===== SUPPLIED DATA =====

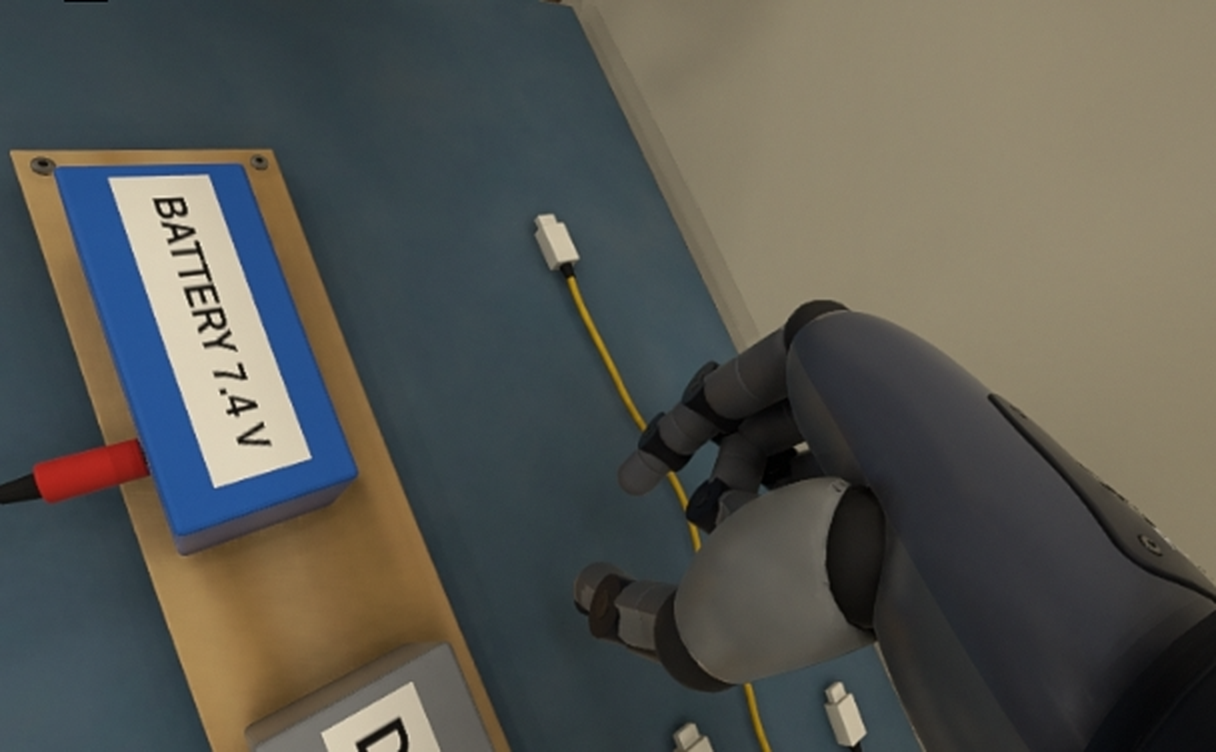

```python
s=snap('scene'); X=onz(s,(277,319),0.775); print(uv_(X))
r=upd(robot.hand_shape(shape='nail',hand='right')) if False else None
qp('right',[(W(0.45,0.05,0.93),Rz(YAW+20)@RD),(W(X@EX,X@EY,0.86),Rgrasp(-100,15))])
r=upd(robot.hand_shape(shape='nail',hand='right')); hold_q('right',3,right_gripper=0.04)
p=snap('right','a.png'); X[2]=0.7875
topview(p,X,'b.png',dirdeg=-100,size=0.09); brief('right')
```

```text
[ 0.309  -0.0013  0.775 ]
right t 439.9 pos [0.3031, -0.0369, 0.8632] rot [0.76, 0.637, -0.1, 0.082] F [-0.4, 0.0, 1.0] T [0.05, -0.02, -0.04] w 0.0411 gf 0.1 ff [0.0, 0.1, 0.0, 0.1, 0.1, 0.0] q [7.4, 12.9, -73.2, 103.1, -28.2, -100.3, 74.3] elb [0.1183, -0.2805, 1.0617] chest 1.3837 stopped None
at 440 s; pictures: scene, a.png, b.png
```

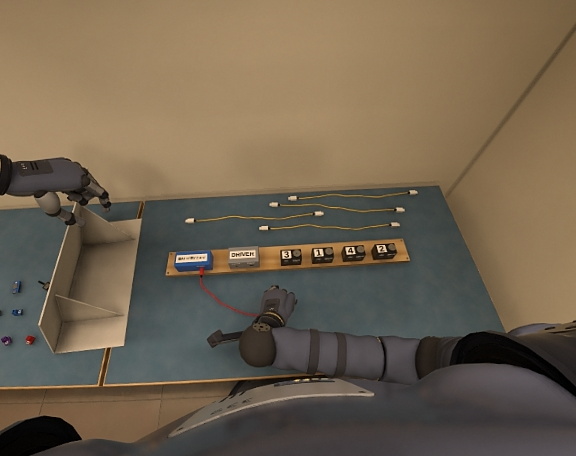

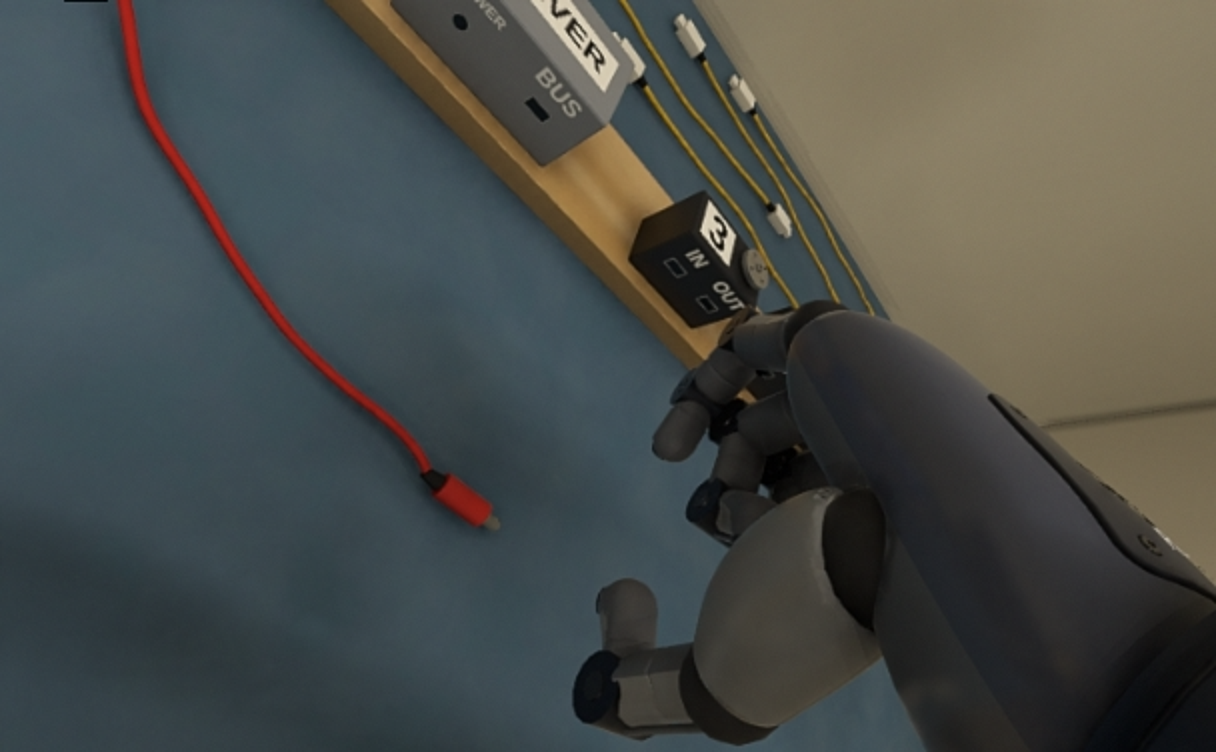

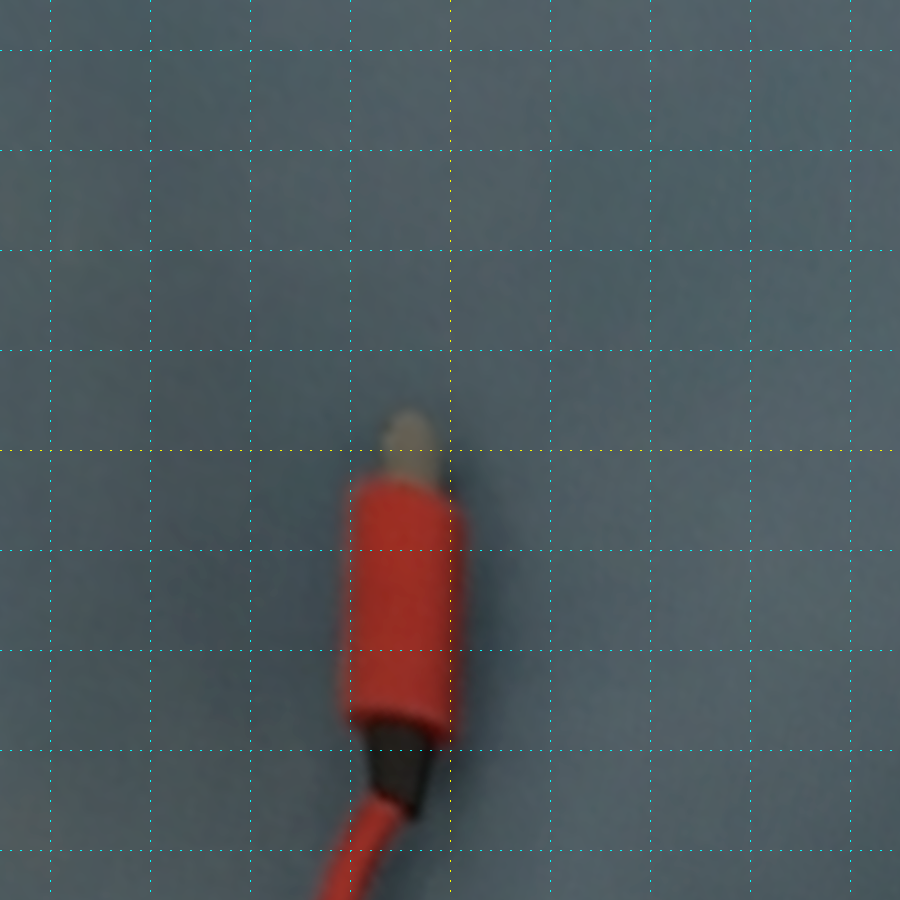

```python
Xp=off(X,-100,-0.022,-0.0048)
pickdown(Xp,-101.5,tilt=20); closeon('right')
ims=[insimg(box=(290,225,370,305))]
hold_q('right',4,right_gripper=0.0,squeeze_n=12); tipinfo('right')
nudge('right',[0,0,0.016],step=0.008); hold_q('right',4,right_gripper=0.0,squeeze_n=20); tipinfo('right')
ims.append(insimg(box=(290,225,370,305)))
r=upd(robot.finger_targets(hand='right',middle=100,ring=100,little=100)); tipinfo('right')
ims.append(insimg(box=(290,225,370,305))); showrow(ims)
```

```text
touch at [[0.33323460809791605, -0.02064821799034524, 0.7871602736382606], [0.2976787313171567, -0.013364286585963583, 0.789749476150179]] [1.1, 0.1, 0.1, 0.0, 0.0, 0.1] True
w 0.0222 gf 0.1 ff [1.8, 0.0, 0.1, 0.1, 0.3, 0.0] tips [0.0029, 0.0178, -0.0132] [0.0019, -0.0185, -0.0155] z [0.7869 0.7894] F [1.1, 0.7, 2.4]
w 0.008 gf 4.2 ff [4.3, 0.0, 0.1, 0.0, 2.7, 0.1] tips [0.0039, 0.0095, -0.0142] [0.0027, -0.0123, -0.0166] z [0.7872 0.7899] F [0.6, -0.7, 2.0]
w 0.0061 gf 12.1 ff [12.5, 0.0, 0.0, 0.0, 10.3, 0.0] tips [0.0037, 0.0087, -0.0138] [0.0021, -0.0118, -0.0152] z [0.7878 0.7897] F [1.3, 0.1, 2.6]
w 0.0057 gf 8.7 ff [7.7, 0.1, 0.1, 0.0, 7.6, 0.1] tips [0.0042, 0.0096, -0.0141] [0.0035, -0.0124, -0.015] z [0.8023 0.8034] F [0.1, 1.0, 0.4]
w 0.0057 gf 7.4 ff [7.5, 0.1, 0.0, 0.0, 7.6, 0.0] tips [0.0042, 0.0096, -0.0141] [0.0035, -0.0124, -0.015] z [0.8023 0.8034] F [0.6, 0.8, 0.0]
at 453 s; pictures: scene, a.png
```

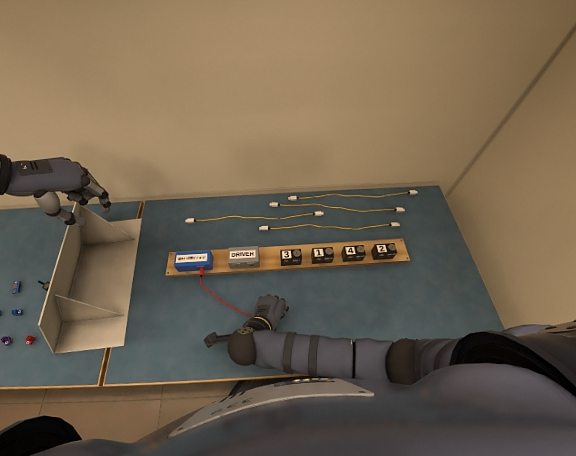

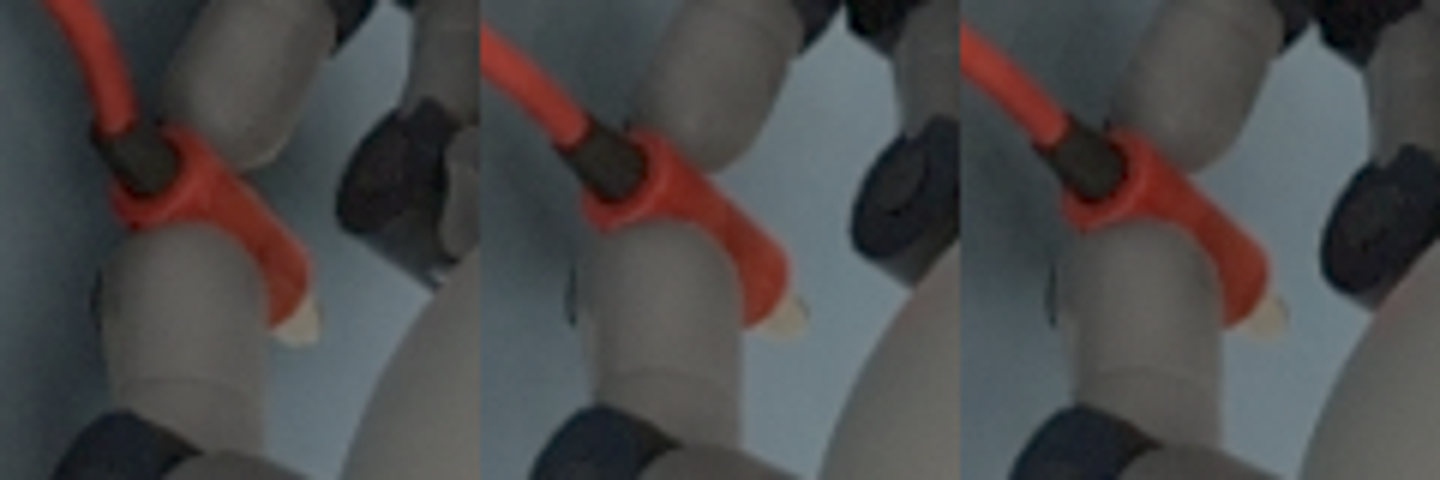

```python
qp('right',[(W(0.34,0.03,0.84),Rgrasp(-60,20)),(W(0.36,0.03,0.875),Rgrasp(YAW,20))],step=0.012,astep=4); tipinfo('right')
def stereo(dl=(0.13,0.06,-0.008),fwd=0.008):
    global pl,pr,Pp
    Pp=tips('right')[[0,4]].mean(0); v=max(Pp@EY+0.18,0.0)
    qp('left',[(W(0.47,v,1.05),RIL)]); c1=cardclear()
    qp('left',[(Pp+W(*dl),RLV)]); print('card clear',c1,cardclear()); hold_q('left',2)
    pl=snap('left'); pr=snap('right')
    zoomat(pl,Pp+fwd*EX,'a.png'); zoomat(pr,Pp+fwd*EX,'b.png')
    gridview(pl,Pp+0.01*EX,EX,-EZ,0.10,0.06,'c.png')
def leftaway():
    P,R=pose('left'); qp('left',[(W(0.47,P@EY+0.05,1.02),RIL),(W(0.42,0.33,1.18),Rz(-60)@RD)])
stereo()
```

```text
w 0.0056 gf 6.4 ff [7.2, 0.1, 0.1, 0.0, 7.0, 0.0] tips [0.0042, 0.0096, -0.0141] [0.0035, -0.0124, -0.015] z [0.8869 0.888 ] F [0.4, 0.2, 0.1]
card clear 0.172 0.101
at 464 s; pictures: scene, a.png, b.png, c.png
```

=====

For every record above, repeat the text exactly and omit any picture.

```python
s=snap('scene'); X=onz(s,(277,319),0.775); print(uv_(X))
r=upd(robot.hand_shape(shape='nail',hand='right')) if False else None
qp('right',[(W(0.45,0.05,0.93),Rz(YAW+20)@RD),(W(X@EX,X@EY,0.86),Rgrasp(-100,15))])
r=upd(robot.hand_shape(shape='nail',hand='right')); hold_q('right',3,right_gripper=0.04)
p=snap('right','a.png'); X[2]=0.7875
topview(p,X,'b.png',dirdeg=-100,size=0.09); brief('right')
```

```text
[ 0.309  -0.0013  0.775 ]
right t 439.9 pos [0.3031, -0.0369, 0.8632] rot [0.76, 0.637, -0.1, 0.082] F [-0.4, 0.0, 1.0] T [0.05, -0.02, -0.04] w 0.0411 gf 0.1 ff [0.0, 0.1, 0.0, 0.1, 0.1, 0.0] q [7.4, 12.9, -73.2, 103.1, -28.2, -100.3, 74.3] elb [0.1183, -0.2805, 1.0617] chest 1.3837 stopped None
at 440 s; pictures: scene, a.png, b.png
```




```python
Xp=off(X,-100,-0.022,-0.0048)
pickdown(Xp,-101.5,tilt=20); closeon('right')
ims=[insimg(box=(290,225,370,305))]
hold_q('right',4,right_gripper=0.0,squeeze_n=12); tipinfo('right')
nudge('right',[0,0,0.016],step=0.008); hold_q('right',4,right_gripper=0.0,squeeze_n=20); tipinfo('right')
ims.append(insimg(box=(290,225,370,305)))
r=upd(robot.finger_targets(hand='right',middle=100,ring=100,little=100)); tipinfo('right')
ims.append(insimg(box=(290,225,370,305))); showrow(ims)
```

```text
touch at [[0.33323460809791605, -0.02064821799034524, 0.7871602736382606], [0.2976787313171567, -0.013364286585963583, 0.789749476150179]] [1.1, 0.1, 0.1, 0.0, 0.0, 0.1] True
w 0.0222 gf 0.1 ff [1.8, 0.0, 0.1, 0.1, 0.3, 0.0] tips [0.0029, 0.0178, -0.0132] [0.0019, -0.0185, -0.0155] z [0.7869 0.7894] F [1.1, 0.7, 2.4]
w 0.008 gf 4.2 ff [4.3, 0.0, 0.1, 0.0, 2.7, 0.1] tips [0.0039, 0.0095, -0.0142] [0.0027, -0.0123, -0.0166] z [0.7872 0.7899] F [0.6, -0.7, 2.0]
w 0.0061 gf 12.1 ff [12.5, 0.0, 0.0, 0.0, 10.3, 0.0] tips [0.0037, 0.0087, -0.0138] [0.0021, -0.0118, -0.0152] z [0.7878 0.7897] F [1.3, 0.1, 2.6]
w 0.0057 gf 8.7 ff [7.7, 0.1, 0.1, 0.0, 7.6, 0.1] tips [0.0042, 0.0096, -0.0141] [0.0035, -0.0124, -0.015] z [0.8023 0.8034] F [0.1, 1.0, 0.4]
w 0.0057 gf 7.4 ff [7.5, 0.1, 0.0, 0.0, 7.6, 0.0] tips [0.0042, 0.0096, -0.0141] [0.0035, -0.0124, -0.015] z [0.8023 0.8034] F [0.6, 0.8, 0.0]
at 453 s; pictures: scene, a.png
```



```python
qp('right',[(W(0.34,0.03,0.84),Rgrasp(-60,20)),(W(0.36,0.03,0.875),Rgrasp(YAW,20))],step=0.012,astep=4); tipinfo('right')
def stereo(dl=(0.13,0.06,-0.008),fwd=0.008):
    global pl,pr,Pp
    Pp=tips('right')[[0,4]].mean(0); v=max(Pp@EY+0.18,0.0)
    qp('left',[(W(0.47,v,1.05),RIL)]); c1=cardclear()
    qp('left',[(Pp+W(*dl),RLV)]); print('card clear',c1,cardclear()); hold_q('left',2)
    pl=snap('left'); pr=snap('right')
    zoomat(pl,Pp+fwd*EX,'a.png'); zoomat(pr,Pp+fwd*EX,'b.png')
    gridview(pl,Pp+0.01*EX,EX,-EZ,0.10,0.06,'c.png')
def leftaway():
    P,R=pose('left'); qp('left',[(W(0.47,P@EY+0.05,1.02),RIL),(W(0.42,0.33,1.18),Rz(-60)@RD)])
stereo()
```

```text
w 0.0056 gf 6.4 ff [7.2, 0.1, 0.1, 0.0, 7.0, 0.0] tips [0.0042, 0.0096, -0.0141] [0.0035, -0.0124, -0.015] z [0.8869 0.888 ] F [0.4, 0.2, 0.1]
card clear 0.172 0.101
at 464 s; pictures: scene, a.png, b.png, c.png
```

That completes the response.